Published in Manila Standard Today
By Elizabeth Angsioco
Last week, I wrote about the seven neophyte but gutsy women Representatives who make up the Soul Sisters in the House of Representatives. Together with their veteran colleagues, they work hard to have the reproductive health bill passed.
I also started to share the true stories of seven women who died because of pregnancy and childbirth-related complications. I now continue with the rest of the stories.
Lourdes Gargantos-Gemarino
Lourdes was a 28-year-old public school teacher from Guimbal, Iloilo. Her husband was a farmer. Even at the early stage of her second pregnancy, Lourdes’ husband already noticed her swollen cheeks and feet. Because of severe poverty, they could not have her see a doctor.
On her last month of pregnancy, family members kept noticing that Lourdes was pale and weak. Despite these and because they lacked money, they decided that Lourdes would deliver at home with the assistance of a “hilot.” Lourdes gave life to twins but she was bleeding.
The family wanted to rush her to the hospital but because they lived five kilometers away and there was no public transportation, it took long before they found a vehicle.

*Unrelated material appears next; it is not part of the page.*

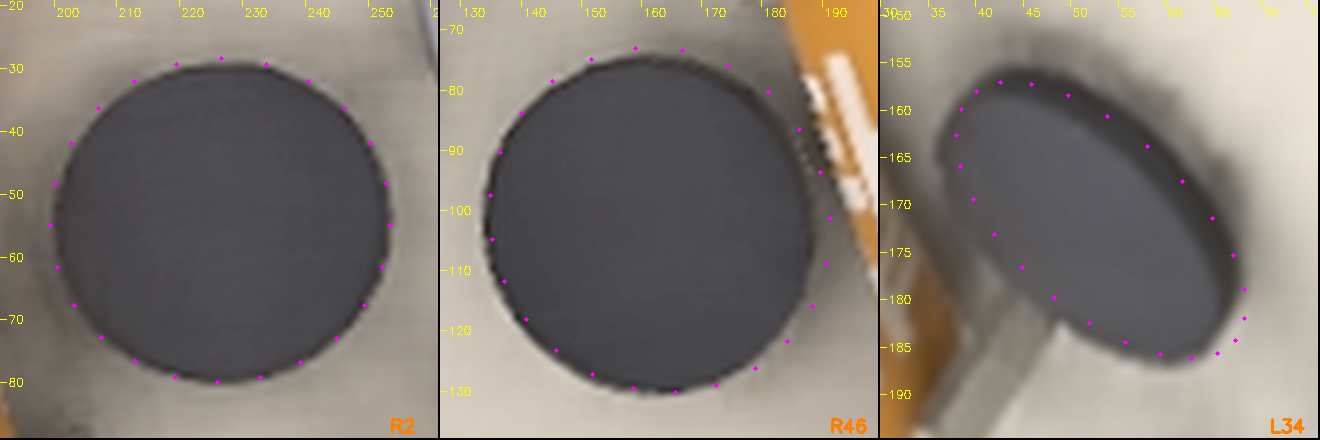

By then Lourdes was already soaking in her own blood and having a convulsion. She died on February 27, 1985 without reaching the hospital. It was eclampsia. Two months after, one of her twins also died.
Joevelyn Cardinas
Joevelyn was a high school graduate from La Paz, Iloilo City. She came from a poor family and unemployed. After high school he had a live-in relationship with a 27-year-old seasonal construction worker. They lived in a shanty near a river. Because they were very poor, did not have floors. They only used carton as mattresses at nights.
Joevelyn got pregnant and could not go for pre-natal check-ups. She was unaware that she had a congenital heart disease and only knew about her condition during the last month of her pregnancy.

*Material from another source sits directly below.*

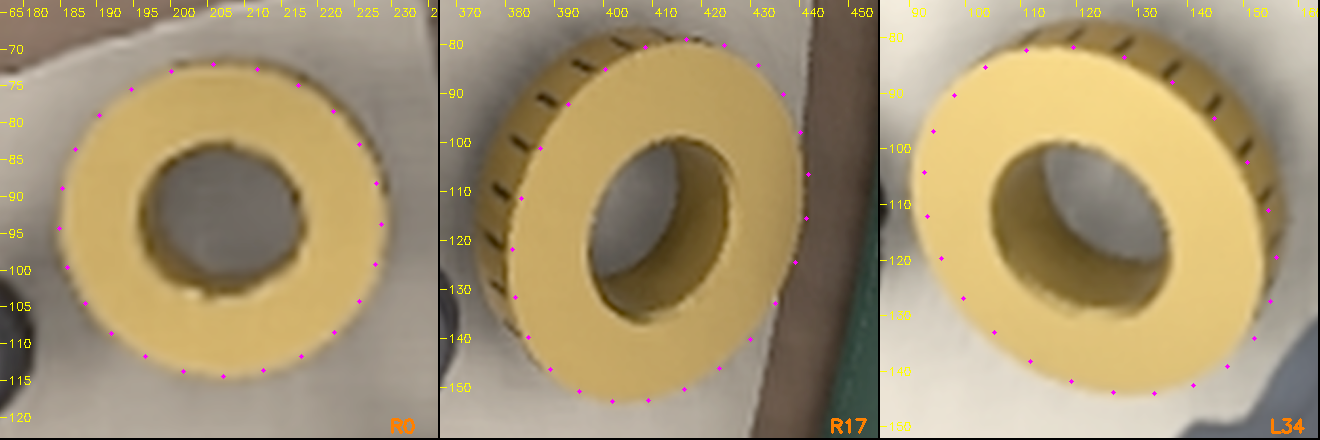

She was brought to the hospital when she started having labor pains but while they were waiting, she suffered a heart attack. She was rushed to the delivery room where she gave birth to a baby boy. Joevelyn, however, did not make it. She succumbed to cardiac arrest on 3 August 2008 at the age of 20.
Helen Gargaran – Jaro
Helen was a housewife from Guimbal, Iloilo whose husband was unemployed and only did whatever could earn for his family.

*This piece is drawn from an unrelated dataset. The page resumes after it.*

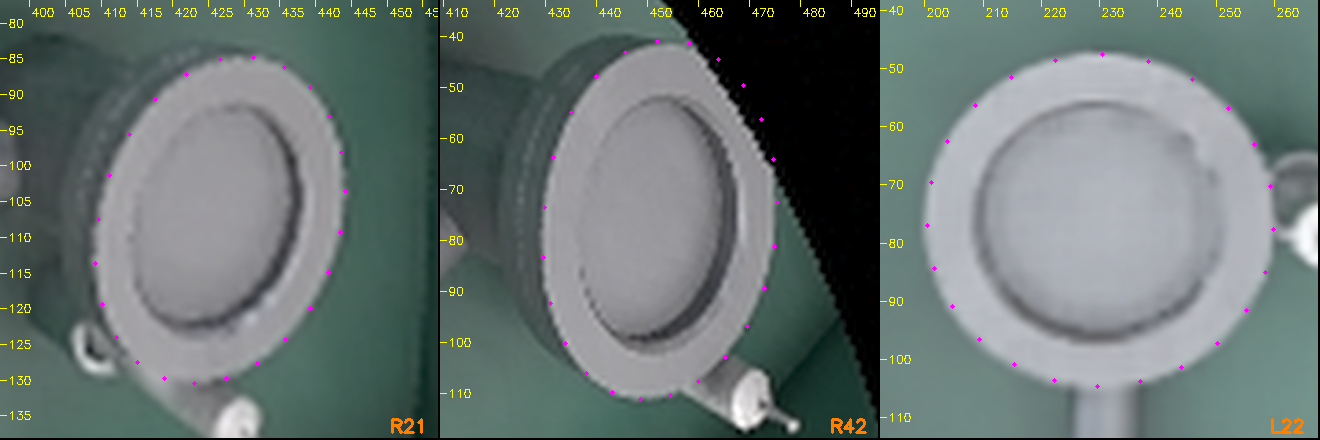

For her fourth pregnancy, they decided for her to give birth at home with a midwife in attendance. The husband gave Helen two thousand pesos for this. But because they had very little to go by, Helen used the money for other family needs.
She started having labor pains and after about an hour, her baby’s head was already protruding. Sadly, Helen no longer had strength to totally give birth to the baby. They decided to rush her to the hospital but because it was four in the morning, it took time before they found a vehicle.
With the baby’s head protruding, they reached the District hospital where the doctor declared the baby dead. Because the case was complicated and the hospital lacked the needed facilities, they were referred to the Western Visayas Medical Center (WVMC) in Iloilo City.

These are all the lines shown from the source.